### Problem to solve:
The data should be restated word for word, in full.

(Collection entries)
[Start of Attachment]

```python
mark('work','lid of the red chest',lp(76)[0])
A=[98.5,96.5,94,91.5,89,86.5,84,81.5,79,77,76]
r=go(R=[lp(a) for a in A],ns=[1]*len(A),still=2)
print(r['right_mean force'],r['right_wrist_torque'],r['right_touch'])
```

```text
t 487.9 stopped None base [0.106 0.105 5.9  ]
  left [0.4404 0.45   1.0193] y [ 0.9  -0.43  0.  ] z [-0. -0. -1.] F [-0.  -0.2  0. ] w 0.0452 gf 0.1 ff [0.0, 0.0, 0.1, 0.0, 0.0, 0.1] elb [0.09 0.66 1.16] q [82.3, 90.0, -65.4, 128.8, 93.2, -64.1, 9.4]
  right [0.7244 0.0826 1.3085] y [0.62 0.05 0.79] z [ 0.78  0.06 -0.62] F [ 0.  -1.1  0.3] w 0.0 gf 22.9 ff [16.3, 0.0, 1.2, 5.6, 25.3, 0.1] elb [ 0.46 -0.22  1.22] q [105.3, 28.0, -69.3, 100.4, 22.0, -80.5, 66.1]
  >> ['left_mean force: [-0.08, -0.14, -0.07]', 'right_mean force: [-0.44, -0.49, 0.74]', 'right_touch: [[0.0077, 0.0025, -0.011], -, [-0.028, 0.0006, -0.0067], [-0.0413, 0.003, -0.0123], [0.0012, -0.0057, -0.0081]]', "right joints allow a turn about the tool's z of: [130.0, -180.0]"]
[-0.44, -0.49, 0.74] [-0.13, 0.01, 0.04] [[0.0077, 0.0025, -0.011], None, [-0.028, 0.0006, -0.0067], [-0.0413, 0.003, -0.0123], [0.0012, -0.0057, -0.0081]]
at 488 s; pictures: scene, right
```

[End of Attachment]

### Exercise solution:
```python
mark('work','lid of the red chest',lp(76)[0])
A=[98.5,96.5,94,91.5,89,86.5,84,81.5,79,77,76]
r=go(R=[lp(a) for a in A],ns=[1]*len(A),still=2)
print(r['right_mean force'],r['right_wrist_torque'],r['right_touch'])
```

```text
t 487.9 stopped None base [0.106 0.105 5.9  ]
  left [0.4404 0.45   1.0193] y [ 0.9  -0.43  0.  ] z [-0. -0. -1.] F [-0.  -0.2  0. ] w 0.0452 gf 0.1 ff [0.0, 0.0, 0.1, 0.0, 0.0, 0.1] elb [0.09 0.66 1.16] q [82.3, 90.0, -65.4, 128.8, 93.2, -64.1, 9.4]
  right [0.7244 0.0826 1.3085] y [0.62 0.05 0.79] z [ 0.78  0.06 -0.62] F [ 0.  -1.1  0.3] w 0.0 gf 22.9 ff [16.3, 0.0, 1.2, 5.6, 25.3, 0.1] elb [ 0.46 -0.22  1.22] q [105.3, 28.0, -69.3, 100.4, 22.0, -80.5, 66.1]
  >> ['left_mean force: [-0.08, -0.14, -0.07]', 'right_mean force: [-0.44, -0.49, 0.74]', 'right_touch: [[0.0077, 0.0025, -0.011], -, [-0.028, 0.0006, -0.0067], [-0.0413, 0.003, -0.0123], [0.0012, -0.0057, -0.0081]]', "right joints allow a turn about the tool's z of: [130.0, -180.0]"]
[-0.44, -0.49, 0.74] [-0.13, 0.01, 0.04] [[0.0077, 0.0025, -0.011], None, [-0.028, 0.0006, -0.0067], [-0.0413, 0.003, -0.0123], [0.0012, -0.0057, -0.0081]]
at 488 s; pictures: scene, right
```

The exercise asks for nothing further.